Snowpiercer, un mariage efficace de science-fiction et de lutte des classes

Par Nicolas Croes

Juillet 2014. Face au réchauffement climatique, plusieurs dizaines de pays répandent dans l’atmosphère un gaz destiné à refroidir la température terrestre. 17 ans plus tard, alors que le monde est plongé depuis autant d’années dans une terrible ère glaciaire, les derniers survivants de l’Humanité sillonnent le paysage désolé à bord d’un train forcé à rouler continuellement et très strictement hiérarchisé. A sa tête l’élite et son dirigeant, Wilford, qui possède tout, du train au droit de vie et de mort sur ses occupants. En queue de train, la masse des ‘‘queutards’’ survit dans un espace surpeuplé, dans une misère sans nom. Ils n’ont pour eux que l’espoir de la révolte, et Snowpiercer, le transperceneige raconte leur soulèvement.
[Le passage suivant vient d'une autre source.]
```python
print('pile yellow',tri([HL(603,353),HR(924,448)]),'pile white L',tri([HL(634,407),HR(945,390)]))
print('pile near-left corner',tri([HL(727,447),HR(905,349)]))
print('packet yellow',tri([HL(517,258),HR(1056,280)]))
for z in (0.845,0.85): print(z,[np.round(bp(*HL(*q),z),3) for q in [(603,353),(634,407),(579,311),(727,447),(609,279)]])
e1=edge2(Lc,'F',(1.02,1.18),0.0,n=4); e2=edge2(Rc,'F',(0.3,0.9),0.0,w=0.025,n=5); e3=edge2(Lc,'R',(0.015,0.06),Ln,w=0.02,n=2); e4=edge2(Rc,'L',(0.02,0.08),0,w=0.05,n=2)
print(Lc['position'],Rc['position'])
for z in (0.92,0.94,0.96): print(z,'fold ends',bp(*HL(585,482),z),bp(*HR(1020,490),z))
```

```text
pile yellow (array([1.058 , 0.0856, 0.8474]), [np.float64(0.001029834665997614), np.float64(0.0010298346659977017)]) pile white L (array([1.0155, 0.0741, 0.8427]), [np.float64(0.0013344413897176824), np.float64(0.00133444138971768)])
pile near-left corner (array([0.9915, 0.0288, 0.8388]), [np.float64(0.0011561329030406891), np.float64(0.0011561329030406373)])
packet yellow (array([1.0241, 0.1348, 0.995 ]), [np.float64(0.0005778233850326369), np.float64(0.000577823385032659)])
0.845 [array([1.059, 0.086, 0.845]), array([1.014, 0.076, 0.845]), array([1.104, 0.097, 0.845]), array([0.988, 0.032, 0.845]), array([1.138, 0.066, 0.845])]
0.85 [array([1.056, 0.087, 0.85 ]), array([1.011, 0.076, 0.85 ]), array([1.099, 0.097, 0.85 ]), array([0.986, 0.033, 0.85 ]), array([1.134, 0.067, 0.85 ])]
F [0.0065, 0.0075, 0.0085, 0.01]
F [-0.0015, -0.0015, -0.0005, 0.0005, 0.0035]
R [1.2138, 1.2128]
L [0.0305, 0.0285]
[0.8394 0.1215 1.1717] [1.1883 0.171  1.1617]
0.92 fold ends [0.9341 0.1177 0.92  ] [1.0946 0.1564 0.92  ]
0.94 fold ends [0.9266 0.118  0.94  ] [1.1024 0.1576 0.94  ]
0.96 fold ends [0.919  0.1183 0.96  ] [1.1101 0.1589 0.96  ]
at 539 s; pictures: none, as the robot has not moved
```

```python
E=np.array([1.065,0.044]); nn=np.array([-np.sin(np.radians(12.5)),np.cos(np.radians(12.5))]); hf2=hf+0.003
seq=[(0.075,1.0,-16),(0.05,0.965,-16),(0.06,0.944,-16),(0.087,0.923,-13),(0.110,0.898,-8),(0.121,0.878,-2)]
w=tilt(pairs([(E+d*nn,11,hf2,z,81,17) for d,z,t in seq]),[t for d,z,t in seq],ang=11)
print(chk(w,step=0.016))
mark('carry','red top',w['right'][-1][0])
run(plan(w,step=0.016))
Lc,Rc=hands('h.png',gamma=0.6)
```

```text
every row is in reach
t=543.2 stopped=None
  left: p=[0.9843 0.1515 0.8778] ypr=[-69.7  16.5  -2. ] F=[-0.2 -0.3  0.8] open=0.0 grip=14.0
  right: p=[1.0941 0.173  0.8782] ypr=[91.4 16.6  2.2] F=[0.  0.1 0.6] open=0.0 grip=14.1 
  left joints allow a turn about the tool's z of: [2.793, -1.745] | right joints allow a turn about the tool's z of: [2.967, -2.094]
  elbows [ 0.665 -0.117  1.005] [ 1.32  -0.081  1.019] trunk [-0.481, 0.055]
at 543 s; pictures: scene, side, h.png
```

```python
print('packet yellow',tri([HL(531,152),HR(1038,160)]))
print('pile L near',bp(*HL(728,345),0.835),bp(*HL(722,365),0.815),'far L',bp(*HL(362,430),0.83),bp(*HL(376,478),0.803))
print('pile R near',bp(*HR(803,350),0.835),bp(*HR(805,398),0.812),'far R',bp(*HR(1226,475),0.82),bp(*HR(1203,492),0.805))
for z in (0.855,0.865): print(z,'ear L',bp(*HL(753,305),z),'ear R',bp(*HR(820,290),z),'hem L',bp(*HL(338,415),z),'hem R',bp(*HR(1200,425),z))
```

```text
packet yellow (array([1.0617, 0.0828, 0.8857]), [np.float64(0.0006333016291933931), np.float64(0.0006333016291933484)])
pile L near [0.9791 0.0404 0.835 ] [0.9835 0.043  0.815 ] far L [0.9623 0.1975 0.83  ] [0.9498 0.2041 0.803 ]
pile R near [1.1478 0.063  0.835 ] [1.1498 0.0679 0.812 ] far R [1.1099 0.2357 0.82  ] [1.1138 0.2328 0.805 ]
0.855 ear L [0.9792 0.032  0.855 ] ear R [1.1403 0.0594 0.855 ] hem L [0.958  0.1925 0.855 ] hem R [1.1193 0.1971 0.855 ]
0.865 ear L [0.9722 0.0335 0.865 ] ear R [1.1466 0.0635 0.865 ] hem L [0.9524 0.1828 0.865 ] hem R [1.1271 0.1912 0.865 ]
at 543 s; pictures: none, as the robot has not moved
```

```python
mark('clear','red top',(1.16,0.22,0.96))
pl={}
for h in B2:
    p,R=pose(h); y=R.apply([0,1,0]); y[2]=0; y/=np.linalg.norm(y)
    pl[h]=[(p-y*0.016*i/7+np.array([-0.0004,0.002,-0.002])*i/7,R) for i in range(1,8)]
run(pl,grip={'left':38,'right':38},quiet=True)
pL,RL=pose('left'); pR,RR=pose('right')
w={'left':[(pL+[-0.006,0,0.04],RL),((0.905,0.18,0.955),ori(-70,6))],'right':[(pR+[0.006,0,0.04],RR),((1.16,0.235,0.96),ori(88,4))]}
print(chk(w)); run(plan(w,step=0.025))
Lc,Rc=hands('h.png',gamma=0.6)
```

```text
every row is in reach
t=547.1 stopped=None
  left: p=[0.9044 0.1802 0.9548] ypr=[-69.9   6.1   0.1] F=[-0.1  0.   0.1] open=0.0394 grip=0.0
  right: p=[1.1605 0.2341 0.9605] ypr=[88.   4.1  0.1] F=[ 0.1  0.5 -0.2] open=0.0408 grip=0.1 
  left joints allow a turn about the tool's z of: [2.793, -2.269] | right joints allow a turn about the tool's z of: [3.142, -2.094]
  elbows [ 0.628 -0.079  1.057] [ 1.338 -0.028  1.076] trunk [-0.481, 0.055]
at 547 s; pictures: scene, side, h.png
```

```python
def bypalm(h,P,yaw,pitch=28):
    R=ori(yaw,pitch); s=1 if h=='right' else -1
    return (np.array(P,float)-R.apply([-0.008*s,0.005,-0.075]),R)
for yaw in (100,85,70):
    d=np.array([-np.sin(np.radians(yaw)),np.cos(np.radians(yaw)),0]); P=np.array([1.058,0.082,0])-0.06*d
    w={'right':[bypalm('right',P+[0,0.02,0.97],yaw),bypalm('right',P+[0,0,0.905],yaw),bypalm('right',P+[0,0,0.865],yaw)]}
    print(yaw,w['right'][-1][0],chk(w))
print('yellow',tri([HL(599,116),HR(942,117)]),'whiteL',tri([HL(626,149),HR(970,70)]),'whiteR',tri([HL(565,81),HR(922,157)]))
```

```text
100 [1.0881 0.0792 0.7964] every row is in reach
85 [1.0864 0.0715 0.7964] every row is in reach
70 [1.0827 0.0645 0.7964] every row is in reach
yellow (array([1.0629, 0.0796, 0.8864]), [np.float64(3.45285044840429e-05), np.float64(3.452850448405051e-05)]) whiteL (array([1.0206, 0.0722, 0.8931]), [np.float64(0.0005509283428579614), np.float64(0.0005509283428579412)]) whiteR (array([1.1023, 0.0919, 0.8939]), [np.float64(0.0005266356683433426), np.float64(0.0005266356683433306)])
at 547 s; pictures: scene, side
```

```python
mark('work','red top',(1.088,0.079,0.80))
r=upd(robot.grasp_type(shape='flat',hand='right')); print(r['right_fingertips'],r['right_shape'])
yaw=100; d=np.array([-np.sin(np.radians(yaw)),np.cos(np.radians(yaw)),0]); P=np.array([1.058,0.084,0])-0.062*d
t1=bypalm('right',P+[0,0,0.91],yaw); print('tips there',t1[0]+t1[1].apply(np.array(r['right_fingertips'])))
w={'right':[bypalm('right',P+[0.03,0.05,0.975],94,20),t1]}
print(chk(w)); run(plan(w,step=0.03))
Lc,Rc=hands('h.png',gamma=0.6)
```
La science-fiction s’est régulièrement faite le vecteur de réflexions, d’espoirs mais aussi (et surtout) d’inquiétudes concernant notre société et son évolution. Ces dernières années, certains ont plus franchement abordé le cas de la révolte contre un système inégalitaire (notamment Elysium, de Neill Blomkamp, 2013). Ce n’est bien entendu pas un hasard dans l’actuel contexte de crise du capitalisme et de révolte de masse à travers le globe.

Mais ce qui frappe dans Snowpiercer, et ce qui le distingue singulièrement d’autres productions d’anticipation du style de Time Out (d’Andrew Niccol, 2011), c’est la clarté avec laquelle est exposée le système de classes sociales ou encore la notion que le pouvoir dépend de la propriété des moyens de production (la ‘‘machine sacrée’’ qui permet au train de rouler indéfiniment dans ce cas-ci).

L’élément collectif du processus révolutionnaire est aussi plus fortement souligné, davantage même que dans la bande-dessinée originale de 1982. Curtis (Chris Evans), le dirigeant du soulèvement, est loin de l’image du héros solitaire tentant à sauver le monde par sa seule force individuelle. Une question abordée et qui est fondamentale pour toute personne désireuse de lutter pour améliorer ses conditions d’existence est celle de la réforme ou de la révolution (se contenter de quelques wagons ou prendre possession de la machine?). Enfin, la tentative de géo-ingénierie à la base de cet univers post-apocalyptique est également une sérieuse mise en garde face aux ‘‘solutions’’ que les élites capitalistes peuvent mettre en œuvre face au péril climatique plutôt que d’opérer un changement de système.

Mais si ce film aborde avec brio une thématique forte (même si la conclusion de l’intrigue peut ouvrir la voie à de nombreuses discussions), c’est loin d’être son seul attrait. Les acteurs sont brillants (notamment John Hurt et Tilda Swinton, cette dernière étant tout bonnement époustouflante en Ministre du Train) et le réalisateur sud-coréen Bong Joon-h confirme ce talent que la scène internationale avait pu déjà voir à l’œuvre avec le splendide thriller fantastique The Host (2007). Un film à voir, donc, et à faire voir.